7.10 : Zarko
Le bar démoniaque ressemblait à n'importe quel bar humain, à ceci près qu'il n'accueillait que des démons. À cette heure de la journée pourtant — et en dépit du fait que le soleil n'atteignait jamais ce petit bout d'enfer —, il n'y avait pas grand monde.
Le barman, humanoïde à la peau verte, nettoyait son comptoir et rangeait les verres et les bouteilles qui traînaient. Seules trois tables étaient occupées, et les conversations, à voix basse, meublaient à peine le silence de la salle.
Zarko était le seul à ne pas avoir de compagnons de tablée, ce qui n'était pas pour lui déplaire. D'origine indéterminée, même pour les démons, Zarko se trouvait à mi-chemin entre un guerrier Vengeur et un démon Archeron. Du premier, il avait hérité d'une silhouette humaine à la peau cuivrée, d'une musculature à faire pâlir un body-builder et d'une très bonne adresse au combat.

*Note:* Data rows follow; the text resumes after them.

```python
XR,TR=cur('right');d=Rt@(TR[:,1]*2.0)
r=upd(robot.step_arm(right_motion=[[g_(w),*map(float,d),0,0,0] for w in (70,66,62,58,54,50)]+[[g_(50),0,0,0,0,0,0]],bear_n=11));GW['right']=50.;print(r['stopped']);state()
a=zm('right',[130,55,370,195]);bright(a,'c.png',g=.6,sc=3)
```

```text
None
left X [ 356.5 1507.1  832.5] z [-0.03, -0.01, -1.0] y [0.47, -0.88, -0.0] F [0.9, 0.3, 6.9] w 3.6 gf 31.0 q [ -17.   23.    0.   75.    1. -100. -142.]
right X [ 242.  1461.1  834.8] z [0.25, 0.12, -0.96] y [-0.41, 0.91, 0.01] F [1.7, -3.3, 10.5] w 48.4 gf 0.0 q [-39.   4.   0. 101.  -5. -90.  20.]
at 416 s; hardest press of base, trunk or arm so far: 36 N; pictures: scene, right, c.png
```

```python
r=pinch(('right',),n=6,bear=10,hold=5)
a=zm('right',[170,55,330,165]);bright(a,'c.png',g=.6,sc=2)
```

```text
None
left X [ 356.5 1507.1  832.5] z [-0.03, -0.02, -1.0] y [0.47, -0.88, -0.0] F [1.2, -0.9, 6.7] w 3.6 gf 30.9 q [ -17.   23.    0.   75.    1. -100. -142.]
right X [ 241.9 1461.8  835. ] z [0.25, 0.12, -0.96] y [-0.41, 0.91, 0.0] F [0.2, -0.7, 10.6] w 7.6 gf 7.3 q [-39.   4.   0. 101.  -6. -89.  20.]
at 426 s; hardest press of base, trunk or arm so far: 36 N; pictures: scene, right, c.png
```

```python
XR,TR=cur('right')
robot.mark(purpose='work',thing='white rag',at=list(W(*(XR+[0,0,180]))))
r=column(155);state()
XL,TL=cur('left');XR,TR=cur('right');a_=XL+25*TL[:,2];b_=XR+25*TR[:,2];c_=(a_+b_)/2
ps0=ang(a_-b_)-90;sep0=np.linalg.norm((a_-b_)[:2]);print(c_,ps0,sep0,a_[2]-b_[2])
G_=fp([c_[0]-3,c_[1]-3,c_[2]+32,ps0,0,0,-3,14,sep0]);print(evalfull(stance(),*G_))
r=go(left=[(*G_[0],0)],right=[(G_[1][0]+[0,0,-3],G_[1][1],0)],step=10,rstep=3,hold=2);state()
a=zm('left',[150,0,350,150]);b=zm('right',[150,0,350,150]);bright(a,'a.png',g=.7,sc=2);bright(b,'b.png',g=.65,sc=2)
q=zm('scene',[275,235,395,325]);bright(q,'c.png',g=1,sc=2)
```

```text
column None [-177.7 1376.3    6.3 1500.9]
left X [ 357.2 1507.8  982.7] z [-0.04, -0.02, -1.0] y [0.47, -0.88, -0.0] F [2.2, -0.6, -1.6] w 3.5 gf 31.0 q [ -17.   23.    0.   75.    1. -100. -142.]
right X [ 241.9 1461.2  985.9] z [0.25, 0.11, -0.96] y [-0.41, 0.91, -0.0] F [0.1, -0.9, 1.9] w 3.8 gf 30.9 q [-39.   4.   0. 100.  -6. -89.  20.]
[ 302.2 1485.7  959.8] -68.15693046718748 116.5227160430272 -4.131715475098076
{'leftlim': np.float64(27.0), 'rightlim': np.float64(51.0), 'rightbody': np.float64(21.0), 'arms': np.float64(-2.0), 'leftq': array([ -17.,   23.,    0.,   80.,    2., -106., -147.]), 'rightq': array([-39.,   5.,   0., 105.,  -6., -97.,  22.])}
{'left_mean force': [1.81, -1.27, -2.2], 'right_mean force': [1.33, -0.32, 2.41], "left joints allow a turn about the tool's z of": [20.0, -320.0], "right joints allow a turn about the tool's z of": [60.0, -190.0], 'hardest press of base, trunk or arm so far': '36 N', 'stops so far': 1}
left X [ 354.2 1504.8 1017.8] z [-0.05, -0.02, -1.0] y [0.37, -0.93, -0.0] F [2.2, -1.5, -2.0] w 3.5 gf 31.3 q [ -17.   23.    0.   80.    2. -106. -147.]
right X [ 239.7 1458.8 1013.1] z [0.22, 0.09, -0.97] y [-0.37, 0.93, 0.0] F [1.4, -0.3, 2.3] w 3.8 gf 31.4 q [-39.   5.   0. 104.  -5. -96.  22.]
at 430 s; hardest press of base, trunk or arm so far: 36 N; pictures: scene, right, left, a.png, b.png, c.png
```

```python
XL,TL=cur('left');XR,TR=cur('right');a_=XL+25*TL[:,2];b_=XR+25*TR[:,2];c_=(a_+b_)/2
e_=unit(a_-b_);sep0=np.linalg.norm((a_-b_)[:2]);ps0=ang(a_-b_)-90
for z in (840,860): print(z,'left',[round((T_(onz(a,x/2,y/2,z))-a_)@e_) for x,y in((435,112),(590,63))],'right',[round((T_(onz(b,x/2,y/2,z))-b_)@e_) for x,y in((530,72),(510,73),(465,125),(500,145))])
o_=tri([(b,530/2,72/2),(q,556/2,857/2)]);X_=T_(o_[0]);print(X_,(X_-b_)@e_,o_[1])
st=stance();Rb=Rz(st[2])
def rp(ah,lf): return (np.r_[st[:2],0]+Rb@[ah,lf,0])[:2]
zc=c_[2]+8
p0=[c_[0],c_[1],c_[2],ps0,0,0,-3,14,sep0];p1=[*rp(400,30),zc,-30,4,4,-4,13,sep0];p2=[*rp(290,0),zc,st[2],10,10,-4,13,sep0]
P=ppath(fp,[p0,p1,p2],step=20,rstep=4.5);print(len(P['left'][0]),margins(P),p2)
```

Le second lui avait permis d'acquérir un flair hors du commun... et des oreilles pointues. Les Acherons étaient des démons canins, dont le faciès de chiens avait été épargné à Zarko. Ce qui ne l'empêchait pas de mordre de temps à autre, d'aboyer ou de grogner.
Comme en cet instant où il ressassait de sombres pensées. L'Apocalypse qui s'annonçait foutait ses plans en l'air. Les humains croyaient certainement que tous les démons rêvaient d'envahir la Terre, mais ils se trompaient. Cela n'avait jamais fait partie de ses projets. Il se sentait très bien dans ce petit coin pourri des enfers, où il faisait des affaires très intéressantes. Il y avait toujours un démon pour lui demander de récupérer un esclave, ou une femme infidèle.
Zarko était un chasseur de prime. Et un bon. Et même si son odorat lui permettait de suivre une odeur infime parmi une multitude d'autres sur plusieurs kilomètres, c'était surtout les récepteurs particuliers qui tapissaient sa langue qui changeaient la donne. Il goûtait littéralement les odeurs. Grâce à cela, il pouvait déterminer l'état psychologique de ses proies : la peur avait un goût acide très piquant, tandis que la tristesse rappelait les embruns. L'excitation avait un goût salé et l'envie de sexe se rapprochait du sucré-salé avec une pointe de cannelle.
Zarko était proprement drogué à ces odeurs. Si l'Apocalypse avait lieu, adieu ses contrats. Ses clients ne manqueraient pas de se faire la malle sur Terre, et, soit ils ne s'intéresseraient plus à leurs femmes et maris volages, soient ils trouveraient une meilleure offre.
Pour l'instant, dans le coin, il était le meilleur. Et surtout le seul. Si les portes du monde démoniaque s'ouvraient, il pouvait bien se recycler, car il n'aurait certainement plus de boulot.
Il entoura le verre de ses doigts noueux, et le porta à sa bouche. Le tord-boyaux était dégueulasse, mais au prix où il le payait, il ne pouvait pas demander mieux. Avec une grimace de dégoût, il reposa le verre, les yeux toujours perdus sur la table en lattes de bois mal jointes.
Lorsqu'une senteur pimentée envahit ses narines, il se crispa de la tête aux pieds. L'odeur caractéristique de la colère.
La porte du bar venait à peine de s'ouvrir qu'il était déjà submergé par les effluves que dégageait le nouvel arrivant.
Des ennuis en perspectives, à coup sûr...
Et Zarko avait autre chose à faire de sa journée. Alors qu'il se levait pour débarrasser le plancher, l'odeur le saisit à la gorge comme une poigne étouffante, et lui fit presque monter les larmes aux yeux.
Il avait l'impression d'avoir croqué dans un de ces foutus piments oiseau. Une main, aussi noueuse que la sienne, se posa sur son épaule.
Avec un soupir de lassitude, il se retourna.